In the spirit of reducing vulnerabilities relating to unexpected language semantics, such as wrap-arounds due to integer overflows, Flint aims to provide safer operations. For instance, arithmetic operations on Int are safe by default: an overflow/underflow causes the Ethereum transaction to be reverted.

Installation

For detailed installation instructions, see the language guide, however, to install Flint on Ubuntu 18.04 LTS, you can simply run:

bash <(curl -s https://raw.githubusercontent.com/flintlang/flint/master/utils/install_ubuntu_18_04.sh)

which will install Flint into "~/.flint". An older version of the Flint compiler and its dependencies can be installed straight from Docker Hub:

docker pull franklinsch/flint
docker run -i -t franklinsch/flint

Example smart contracts are available in flint/examples/valid/.

Contributing

Contributions to Flint are highly welcomed! Contribution Guide The Issues page tracks the tasks which have yet to be completed.

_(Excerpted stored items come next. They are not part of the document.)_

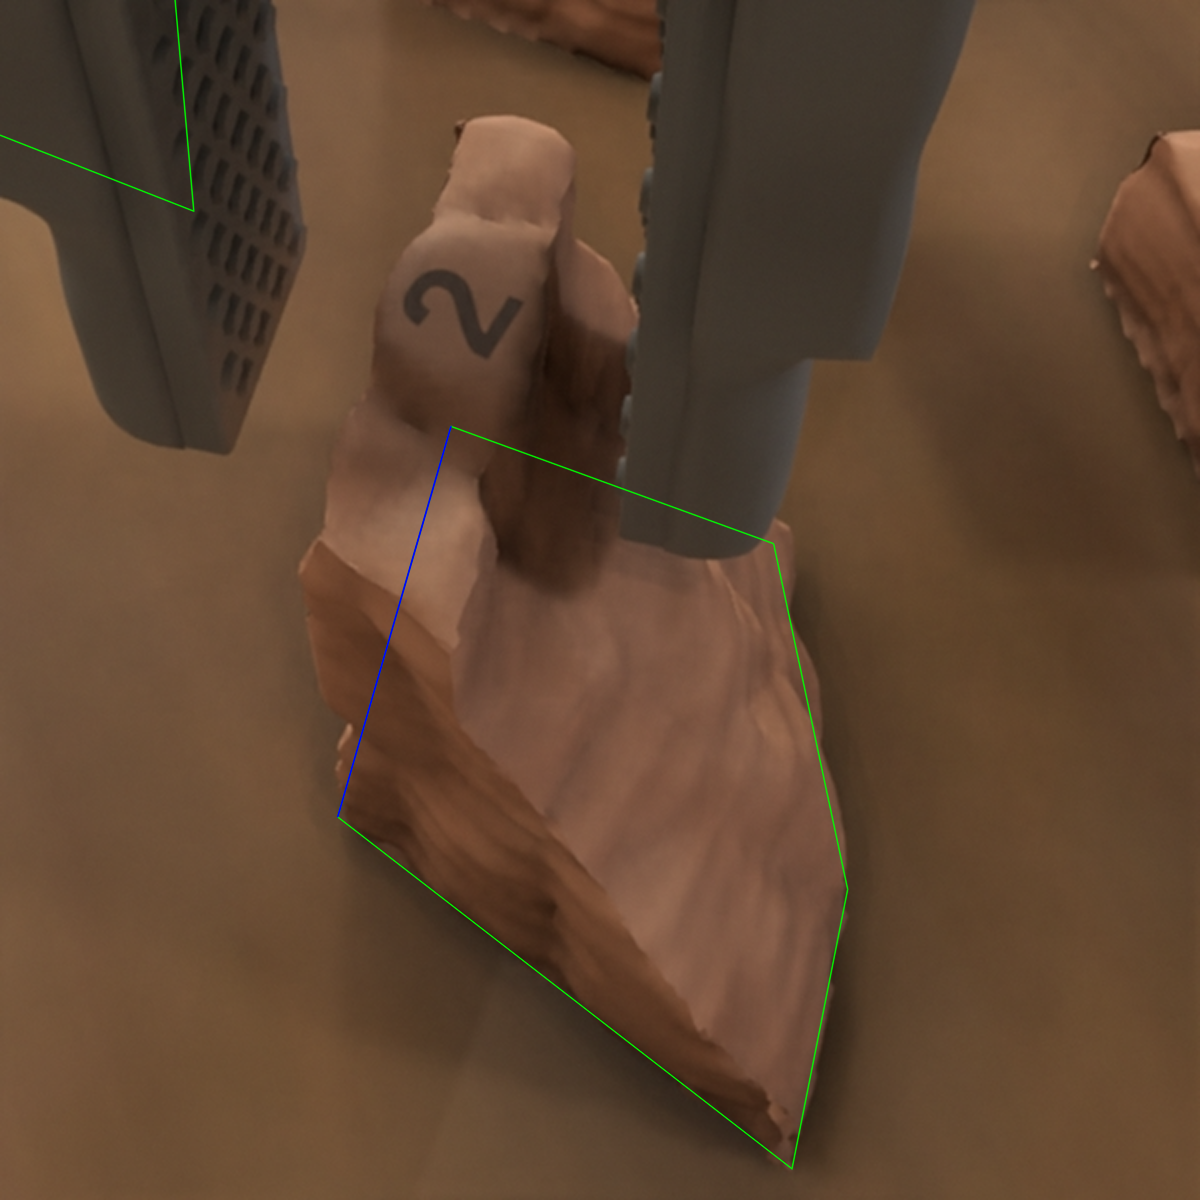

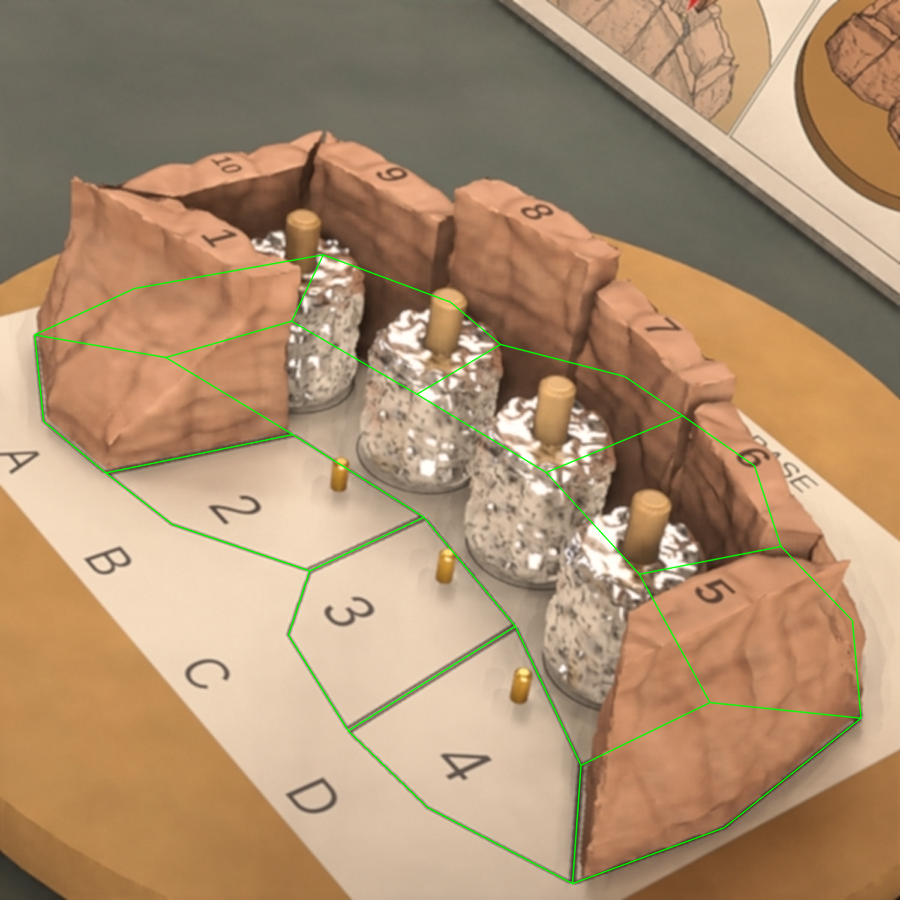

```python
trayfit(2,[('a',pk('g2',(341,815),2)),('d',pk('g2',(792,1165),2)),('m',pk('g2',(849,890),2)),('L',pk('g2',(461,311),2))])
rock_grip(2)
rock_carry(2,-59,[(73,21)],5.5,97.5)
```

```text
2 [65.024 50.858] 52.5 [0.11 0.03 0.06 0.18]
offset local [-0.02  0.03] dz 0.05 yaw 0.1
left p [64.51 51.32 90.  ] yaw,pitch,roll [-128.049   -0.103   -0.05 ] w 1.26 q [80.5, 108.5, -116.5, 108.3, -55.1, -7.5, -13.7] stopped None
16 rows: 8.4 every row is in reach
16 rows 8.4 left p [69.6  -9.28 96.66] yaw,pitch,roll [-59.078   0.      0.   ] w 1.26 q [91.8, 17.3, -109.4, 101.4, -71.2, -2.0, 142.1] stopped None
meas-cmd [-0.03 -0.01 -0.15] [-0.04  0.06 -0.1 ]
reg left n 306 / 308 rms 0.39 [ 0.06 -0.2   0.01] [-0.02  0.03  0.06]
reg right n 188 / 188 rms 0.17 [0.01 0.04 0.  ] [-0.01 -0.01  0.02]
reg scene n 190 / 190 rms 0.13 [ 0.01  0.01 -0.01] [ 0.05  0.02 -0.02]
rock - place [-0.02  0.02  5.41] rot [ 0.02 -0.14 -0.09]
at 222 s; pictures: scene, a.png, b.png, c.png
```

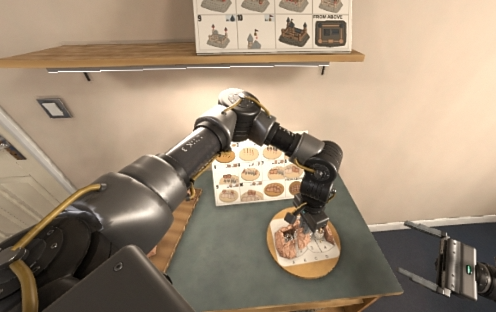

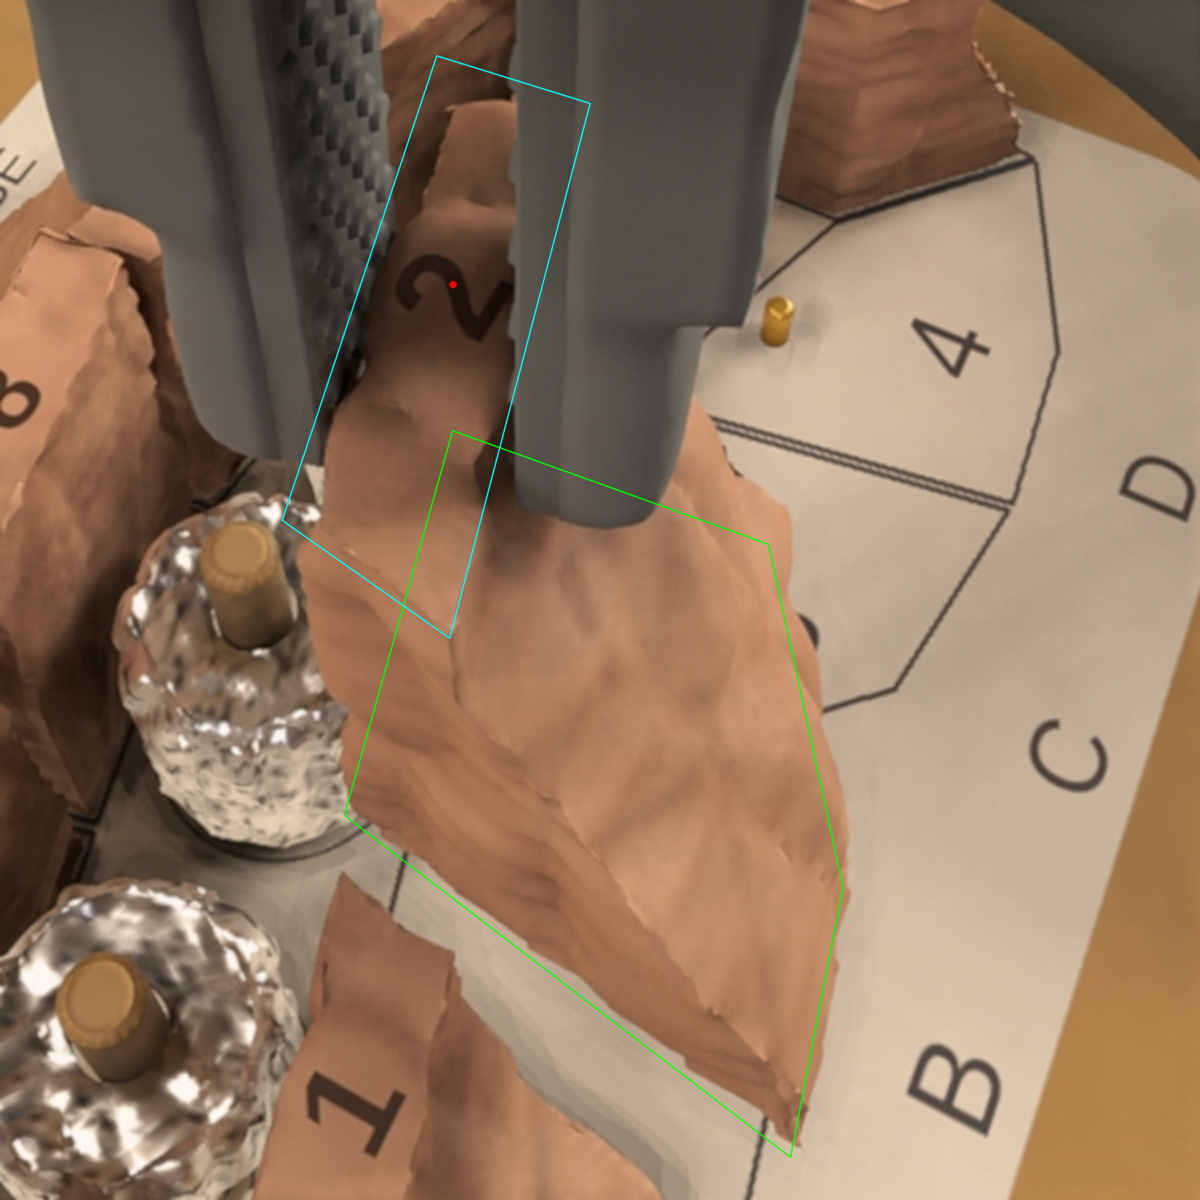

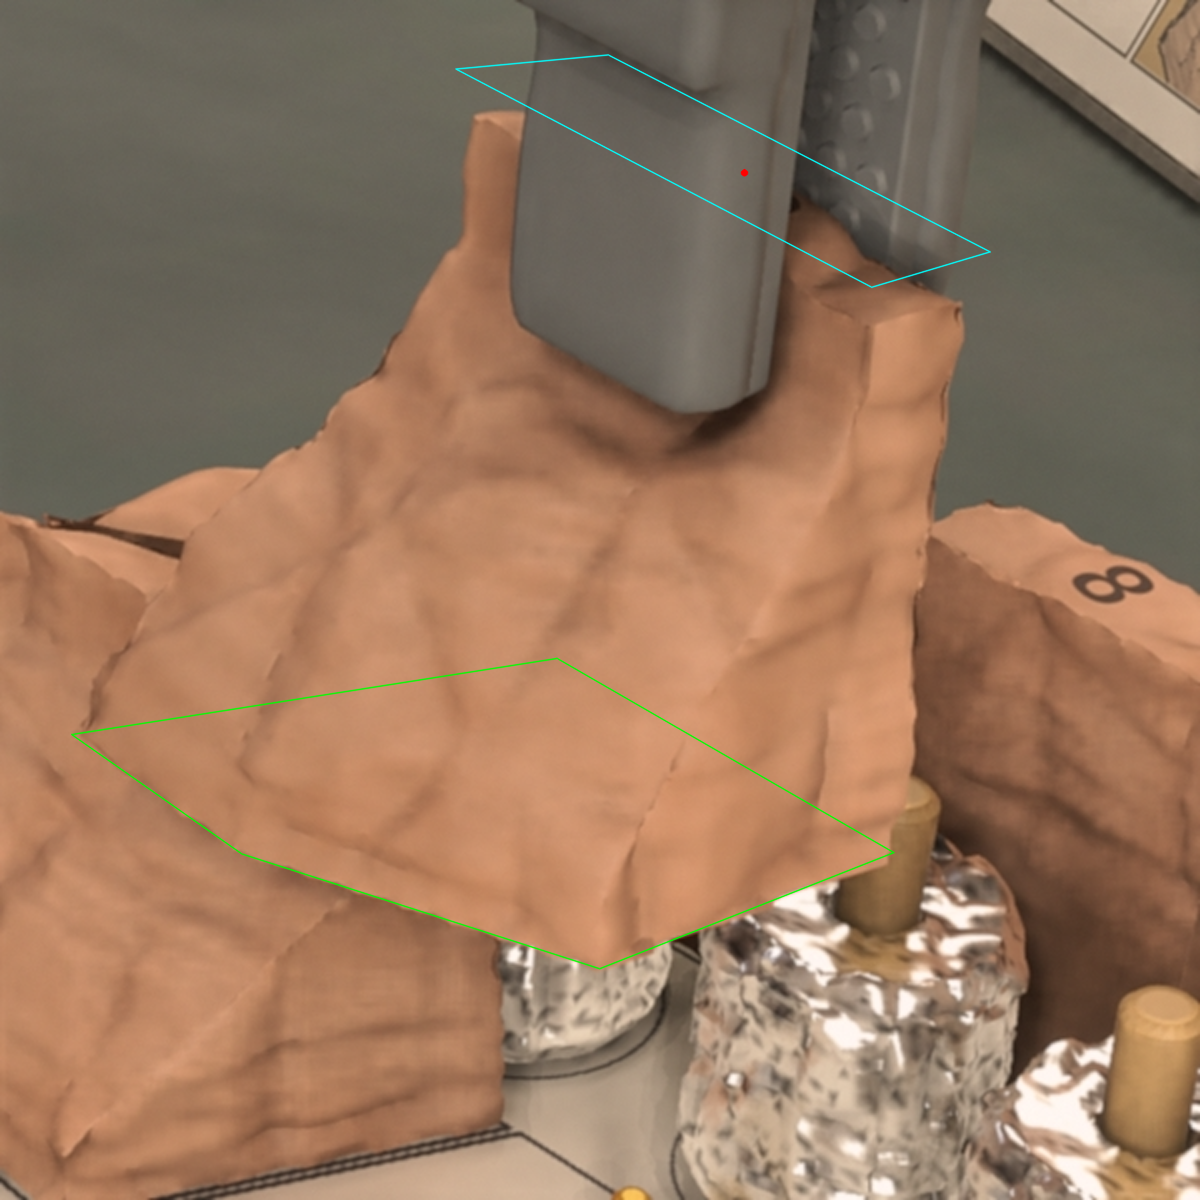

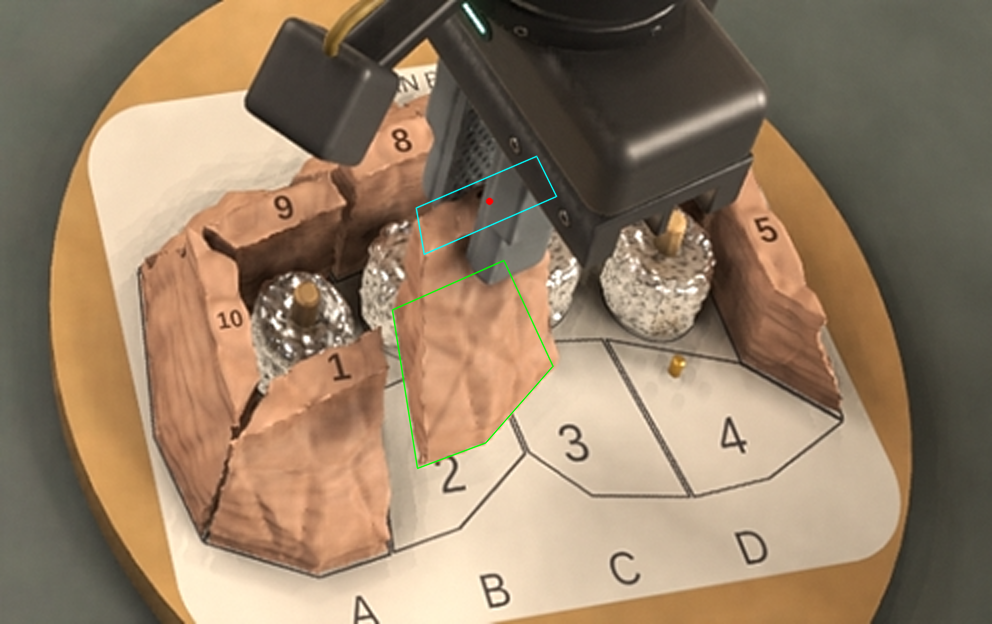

Flint Improvement Proposals (FIPs) track the design and implementation of larger new features for Flint or the Flint compiler. An example is FIP-0001: Introduce the Asset trait.

Cloning Repo

_For more information, see Building from source in the language guide_

Assuming you have all the prerequisites, you should be able to build flint by running

git clone --recurse-submodules https://www.github.com/flintlang/flint.git $HOME/.flint
cd $HOME/.flint
make release
echo "export PATH=$HOME/.flint/.build/release/:$PATH" >> ~/.bashrc
source ~/.bashrc

Ubuntu 18.04 LTS

This assumes a standard Ubuntu build with apt, wget, curl, gnupg, ca-certificates and git installed. If you don't have one of them installed, you should be notified during the process. If you have any kind of error, try installing them. Note Ubuntu 16.04 has different installation procedures when using apt and installing Mono, thus the process would need to be done manually. You may find the 18.04 install script a good place to start on what you need to install it.

bash <(curl -s https://raw.githubusercontent.com/flintlang/flint/master/utils/install_ubuntu_18_04.sh)

Future plans

Future plans for Flint are numerous, and include:

  1. Gas estimation: provide estimates about the gas execution cost of a function. Gas upper bounds are emitted as part of the contract's interface, making it possible to obtain the estimation of a call to an external Flint function.
  2. Formalization: specify well-defined semantics for the language.
  3. The Flint Package Manager: create a package manager which runs as a Flint smart contract on Ethereum. It will store contract APIs as well as safety and gas cost information of dependencies.
  4. Tooling: build novel tools around smart contract development, such as new ways of simulating and visualizing different transaction orderings.